Which brings me to "Self Control". Unlike her previous smash hit "Gloria", Branigan (or her songwriters -- I'm not clear) decided to incorporate elements of the then-current musical zeitgeist, i.e. New Wave, into the song. There is the Linn drumming. There is the heavy synth action. There are the touches of robust guitar action. There is a staccato rhythm evident that showcases a sort of Italo disco flavor to the song, Italo disco being in and of itself directly influenced by New Wave. The atmospherics are cold sophistication. It is almost credible enough to be New Wave! But because it is Laura Branigan, and because it is more authentically pop, it resides in the mainstream pop universe. Because of that, syndicated '80s retrospective radio programs that aired throughout the mid - late '90s, with their emphasis on the straight-ahead pop of the decade, played "Self Control" on a regular basis. It was almost guaranteed, for instance, that Al Bandiero, late of the (now defunct) '80s radio program "The Amazing '80s" (which I listened to loyally in high school), would end up playing that song, and, truth be told, I did get tired of it after awhile.

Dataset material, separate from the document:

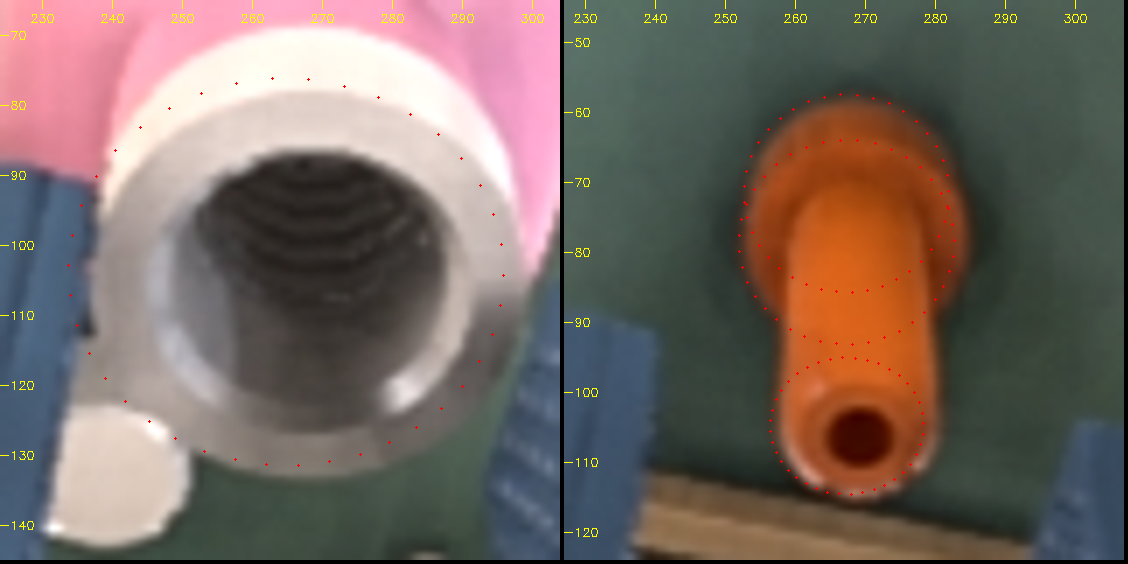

Funny thing about those sorts of things. Flash forward over a decade later and now I sit here in front of the computer monitor, typing away at this entry while I listen to Laura Branigan's "Self Control" on repeat, breathing in the song, absorbing it, letting it become a part of me. I can feel it heal the confusion and heartache resident inside me. I can feel it working on all the little self-doubts and inferiorities inside me as it returns me to the more self-assured individual I now understand I was back when I was 16 and thought I knew everything about how the world works. But most importantly, this song washes away any aspect of inauthenticity about me. By constantly being exposed to this song and reawakening the excitement that I used to connect with it, I can no longer hide the person I really am, the person to be revealed after peeling away the layers of pretension and pretend coolness. Inside of me lurks a girl who has spent her whole life not being cool enough to hang with the cool kids, a geeky, awkward kid who spent the majority of her spare time with her nose stuck in a book, and even though I've gotten LASIK done, gotten rid of the glasses, sport stylish hairdos and clothing, and breeze about through real life as though I have infinite stores of confidence, I am still that tall-for-her-age, bespectacled nerd type who studied too much and spent too little time concerned with the popular crowd to actually be "popular".

I will always be that weird teenaged girl who adored '80s things and acted like she was 30, so she was to be looked at with suspicion. Songs such as "Self Control", which were so much a part of those years for me, remind me of that. And as odd as it might sound, those reminders build my confidence as I reconnect with that same young girl, living now under layers and layers of "self" I have built up over the years in various attempts to try to fight against that kind of legacy. As a Real Adult, with all the Real Confidence that I've been unknowingly earning through the processes that greet any Real Adults, I can now say to that girl to keep her chin up, that things will get better, and that the things that make her "odd" will eventually be considered assets. So Laura Branigan, "guilty pleasure" figure? Not in this instance. In fact, it is the self-consciously "cool" that is to be considered a "guilty pleasure" here, as the authentic takes over and reawakens the parts of me that had been rendered unconscious due to inattention.